Somatic Mutation Analysis from Whole Exome Sequencing Data

Somatic mutation analysis of NGS reads from Illumina® iSeq, Miniseq, MiSeq, NextSeq, HiSeq, and NovaSeq systems, Ion Torrent Ion GeneStudio S5, PGM, and Proton systems as well as other platforms presents a significant challenge as these variants are often found at low frequencies, many times as low as 1%. Lowering variant calling thresholds to detect these variants in lower coverage exome analyses often result in the increased reporting of false positives due to chemistry and sequencing errors. Additionally, it is necessary to differentiate the somatic mutations from non-somatic variants that are also present in the sample.

A Somatic Mutation Comparison Tool is available in the NextGENe Viewer Comparison menu, which in testing has reduced false positives by 70%.

This specialized version of NextGENe software's Variant Comparison Tool allows the user to load three projects- a tumor project, a matched normal project (such as a blood sample), and a pooled project consisting of multiple normal samples.
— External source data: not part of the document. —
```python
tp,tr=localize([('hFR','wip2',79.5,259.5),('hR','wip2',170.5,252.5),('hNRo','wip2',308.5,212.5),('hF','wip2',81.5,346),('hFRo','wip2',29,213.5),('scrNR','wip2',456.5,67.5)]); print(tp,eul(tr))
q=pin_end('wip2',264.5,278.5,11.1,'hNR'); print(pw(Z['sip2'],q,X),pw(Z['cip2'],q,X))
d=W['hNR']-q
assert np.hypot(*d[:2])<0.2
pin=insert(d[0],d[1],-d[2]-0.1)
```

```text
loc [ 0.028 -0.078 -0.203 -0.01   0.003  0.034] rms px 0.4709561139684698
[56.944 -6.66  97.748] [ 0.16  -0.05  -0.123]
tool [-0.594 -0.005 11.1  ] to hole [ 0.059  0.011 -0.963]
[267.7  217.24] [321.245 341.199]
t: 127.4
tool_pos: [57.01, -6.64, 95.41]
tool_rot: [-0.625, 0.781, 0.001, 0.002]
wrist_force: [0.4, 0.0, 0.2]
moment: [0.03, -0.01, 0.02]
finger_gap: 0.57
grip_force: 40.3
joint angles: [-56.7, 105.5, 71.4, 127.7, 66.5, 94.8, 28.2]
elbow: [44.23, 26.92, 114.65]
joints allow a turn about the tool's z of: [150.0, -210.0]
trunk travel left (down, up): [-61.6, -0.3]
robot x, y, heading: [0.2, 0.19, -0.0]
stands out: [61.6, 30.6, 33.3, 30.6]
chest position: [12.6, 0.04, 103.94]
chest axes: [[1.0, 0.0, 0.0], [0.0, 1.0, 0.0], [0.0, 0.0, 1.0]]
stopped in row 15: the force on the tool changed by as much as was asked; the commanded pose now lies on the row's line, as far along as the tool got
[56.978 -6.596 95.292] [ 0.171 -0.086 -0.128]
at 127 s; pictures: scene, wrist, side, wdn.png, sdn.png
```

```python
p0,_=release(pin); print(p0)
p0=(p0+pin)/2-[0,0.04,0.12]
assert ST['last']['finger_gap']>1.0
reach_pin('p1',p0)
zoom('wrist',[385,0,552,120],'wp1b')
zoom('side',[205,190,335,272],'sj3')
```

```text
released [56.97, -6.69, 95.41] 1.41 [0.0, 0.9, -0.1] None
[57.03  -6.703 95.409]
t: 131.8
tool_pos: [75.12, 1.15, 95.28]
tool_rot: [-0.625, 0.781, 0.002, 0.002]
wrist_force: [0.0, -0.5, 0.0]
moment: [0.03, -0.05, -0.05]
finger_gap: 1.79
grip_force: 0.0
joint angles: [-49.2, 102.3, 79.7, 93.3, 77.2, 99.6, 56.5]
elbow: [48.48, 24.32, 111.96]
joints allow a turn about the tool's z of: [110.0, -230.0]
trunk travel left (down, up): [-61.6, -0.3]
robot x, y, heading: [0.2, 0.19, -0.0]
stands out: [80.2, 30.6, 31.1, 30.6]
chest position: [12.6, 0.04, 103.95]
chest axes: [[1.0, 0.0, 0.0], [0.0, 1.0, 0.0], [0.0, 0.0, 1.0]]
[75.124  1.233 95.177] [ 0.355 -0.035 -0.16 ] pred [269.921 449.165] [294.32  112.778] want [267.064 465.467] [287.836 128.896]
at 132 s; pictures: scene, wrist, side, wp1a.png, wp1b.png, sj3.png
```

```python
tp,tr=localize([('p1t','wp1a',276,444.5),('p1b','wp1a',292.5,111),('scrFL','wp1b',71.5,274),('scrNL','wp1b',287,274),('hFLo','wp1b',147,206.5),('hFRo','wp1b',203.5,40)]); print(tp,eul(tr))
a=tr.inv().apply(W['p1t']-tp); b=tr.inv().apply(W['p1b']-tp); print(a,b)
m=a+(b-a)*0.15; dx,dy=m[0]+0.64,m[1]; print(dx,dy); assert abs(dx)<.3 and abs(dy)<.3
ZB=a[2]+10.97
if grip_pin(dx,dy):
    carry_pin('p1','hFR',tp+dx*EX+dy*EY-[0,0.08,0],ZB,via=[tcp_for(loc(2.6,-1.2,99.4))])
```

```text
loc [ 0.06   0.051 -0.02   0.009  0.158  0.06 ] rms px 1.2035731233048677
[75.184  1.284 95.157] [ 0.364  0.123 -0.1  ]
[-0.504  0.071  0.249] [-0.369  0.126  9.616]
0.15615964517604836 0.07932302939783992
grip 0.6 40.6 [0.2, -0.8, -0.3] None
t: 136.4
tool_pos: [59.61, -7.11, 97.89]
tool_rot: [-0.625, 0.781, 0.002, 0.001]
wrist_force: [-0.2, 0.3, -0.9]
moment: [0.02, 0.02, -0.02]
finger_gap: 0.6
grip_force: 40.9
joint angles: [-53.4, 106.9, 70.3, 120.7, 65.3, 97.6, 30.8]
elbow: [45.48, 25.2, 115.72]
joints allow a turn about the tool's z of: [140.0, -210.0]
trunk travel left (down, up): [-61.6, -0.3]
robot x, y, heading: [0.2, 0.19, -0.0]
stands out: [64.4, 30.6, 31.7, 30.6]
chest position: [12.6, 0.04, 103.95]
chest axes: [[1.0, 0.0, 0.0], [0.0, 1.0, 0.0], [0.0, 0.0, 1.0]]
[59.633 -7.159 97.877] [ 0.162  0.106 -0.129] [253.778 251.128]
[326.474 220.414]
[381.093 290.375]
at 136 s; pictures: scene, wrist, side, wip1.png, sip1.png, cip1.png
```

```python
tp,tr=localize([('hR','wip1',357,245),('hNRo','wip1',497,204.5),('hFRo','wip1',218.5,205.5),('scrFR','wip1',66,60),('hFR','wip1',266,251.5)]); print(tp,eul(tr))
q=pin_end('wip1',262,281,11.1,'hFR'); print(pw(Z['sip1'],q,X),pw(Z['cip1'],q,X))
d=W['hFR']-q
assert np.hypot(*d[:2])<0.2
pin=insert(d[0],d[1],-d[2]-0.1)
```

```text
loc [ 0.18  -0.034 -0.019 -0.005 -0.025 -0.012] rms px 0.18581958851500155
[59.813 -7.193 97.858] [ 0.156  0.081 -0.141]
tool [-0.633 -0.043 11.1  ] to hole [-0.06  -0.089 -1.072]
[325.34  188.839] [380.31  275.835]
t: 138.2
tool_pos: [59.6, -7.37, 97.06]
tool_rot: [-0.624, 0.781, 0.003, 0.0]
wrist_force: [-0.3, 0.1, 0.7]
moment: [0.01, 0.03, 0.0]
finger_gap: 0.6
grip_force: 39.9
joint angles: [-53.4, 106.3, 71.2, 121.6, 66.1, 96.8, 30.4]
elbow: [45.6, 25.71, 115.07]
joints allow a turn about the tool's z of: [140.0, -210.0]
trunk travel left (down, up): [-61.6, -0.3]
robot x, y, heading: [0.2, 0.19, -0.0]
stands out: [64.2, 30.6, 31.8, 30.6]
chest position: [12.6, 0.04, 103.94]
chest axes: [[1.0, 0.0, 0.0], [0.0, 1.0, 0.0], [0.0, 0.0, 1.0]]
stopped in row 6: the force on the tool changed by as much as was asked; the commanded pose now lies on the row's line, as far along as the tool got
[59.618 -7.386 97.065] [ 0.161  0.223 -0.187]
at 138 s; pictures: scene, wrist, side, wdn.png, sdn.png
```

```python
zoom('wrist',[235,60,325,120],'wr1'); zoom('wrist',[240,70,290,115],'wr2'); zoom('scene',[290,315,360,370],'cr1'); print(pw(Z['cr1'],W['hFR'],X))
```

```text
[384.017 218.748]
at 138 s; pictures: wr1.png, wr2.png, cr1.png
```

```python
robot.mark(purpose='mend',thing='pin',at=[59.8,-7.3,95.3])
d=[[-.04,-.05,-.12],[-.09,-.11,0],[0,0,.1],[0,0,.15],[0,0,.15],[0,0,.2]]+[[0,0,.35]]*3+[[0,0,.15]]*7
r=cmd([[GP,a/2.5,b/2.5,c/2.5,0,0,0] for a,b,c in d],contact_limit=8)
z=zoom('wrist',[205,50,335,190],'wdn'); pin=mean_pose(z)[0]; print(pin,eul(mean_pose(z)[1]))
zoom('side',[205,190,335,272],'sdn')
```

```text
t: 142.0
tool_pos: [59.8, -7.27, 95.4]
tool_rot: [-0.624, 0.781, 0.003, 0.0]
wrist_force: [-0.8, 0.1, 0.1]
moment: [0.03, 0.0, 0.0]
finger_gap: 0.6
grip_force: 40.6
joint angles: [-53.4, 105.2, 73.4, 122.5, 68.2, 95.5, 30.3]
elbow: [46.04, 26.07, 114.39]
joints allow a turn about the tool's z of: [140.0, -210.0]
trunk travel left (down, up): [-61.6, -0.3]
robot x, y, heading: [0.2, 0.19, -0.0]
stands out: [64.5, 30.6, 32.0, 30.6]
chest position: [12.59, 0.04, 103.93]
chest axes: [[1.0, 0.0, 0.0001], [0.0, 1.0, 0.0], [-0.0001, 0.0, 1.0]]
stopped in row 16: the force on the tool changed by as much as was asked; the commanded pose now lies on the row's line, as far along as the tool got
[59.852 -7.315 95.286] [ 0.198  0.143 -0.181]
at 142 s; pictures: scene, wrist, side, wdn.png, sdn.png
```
The tumor and normal projects are used to find somatic variants by filtering out variants that are shared in both projects. The pooled project, ideal for lower coverage exome analyses, is used to eliminate artifacts due to library preparation and alignment by filtering out variants that occur in both the tumor and pooled project.

When the coverage from the liquid biopsy samples are around 10000x, as in the case of targeted PCR, the somatic comparison can be performed using only the tumor sample and normal control – no pooled project. In this case it is vital that the chemistry used to amplify the circulating tumor DNA produces reads that are directionally balanced in order to minimize false positives.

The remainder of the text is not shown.